The company’s healthy cash-generating ability provides flexibility to support expansion initiatives and shareholder returns. Net cash from operations increased 17.9% in 2024, 17.2% in 2025 and another 8.5% in first-quarter 2026 to $313.1 million. EHC expects adjusted free cash flow between $760 million and $875 million in 2026, positioning it well to fund growth projects, dividends and share repurchases.
Key Risk Factors for EHC
Labor expenses remain a major concern for EHC. Salaries and benefits increased 11.6% in 2024, 7.4% in 2025 and another 7.3% in the first quarter of 2026 to $818.1 million. Labor costs accounted for 51.6% of revenues during the first quarter. Continued shortages of nurses, therapists and other healthcare professionals may increase dependence on costly contract labor, pressuring margins.

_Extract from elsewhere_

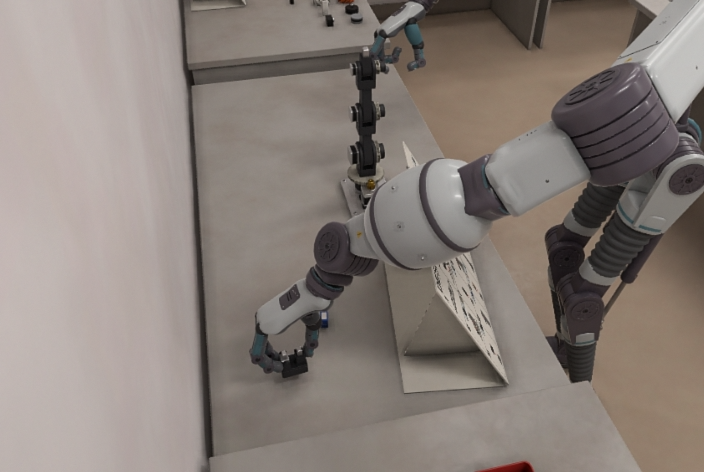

EHC exited first-quarter 2026 with $110.5 million in cash and cash equivalents and $2.5 billion in long-term debt. Its net debt-to-capital ratio of 41.28% remained above the industry average of 39.01%, which could limit financial flexibility. Regulatory changes, including TEAM implementation and expanded RCD reviews, may increase administrative burden and temporarily affect reimbursement collections.
Key Picks
While investors can maintain a neutral view on Encompass Health, they can consider some better-ranked stocks in the broader Medical space like Indivior Pharmaceuticals, Inc. (INDV - Free Report) , BrightSpring Health Services, Inc. (BTSG - Free Report) and Hinge Health, Inc. (HNGE - Free Report) , each sporting a Zacks Rank #1 (Strong Buy) at present. You can see the complete list of today’s Zacks #1 Rank stocks here.
The Zacks Consensus Estimate for Indivior Pharmaceuticals’ 2026 earnings is pegged at $3.35 per share, indicating a 34% year-over-year improvement. INDV beat earnings estimates in each of the trailing four quarters, with the average surprise being 65.4%. The consensus estimate for 2026 revenues is pinned at $1.3 billion, implying 1.5% year-over-year growth.
The Zacks Consensus Estimate for BrightSpring Health’s 2026 earnings is pegged at $1.64 per share, which has witnessed five upward revisions in the past 30 days, with no movement in the opposite direction. BTSG beat earnings estimates in three of the trailing four quarters and missed once, with the average surprise being 14.6%. The consensus estimate for 2026 revenues is pinned at $15.1 billion, implying 16.6% year-over-year growth.
The Zacks Consensus Estimate for Hinge Health’s 2026 earnings is pegged at $2.37 per share, which has moved up 52 cent over the past 30 days. The consensus estimate for revenues is pegged at $791.8 billion, indicating 34.7% year-over-year growth. HNGE’s bottom line surpassed estimates in each of the trailing four quarters, the average surprise being 179.5%.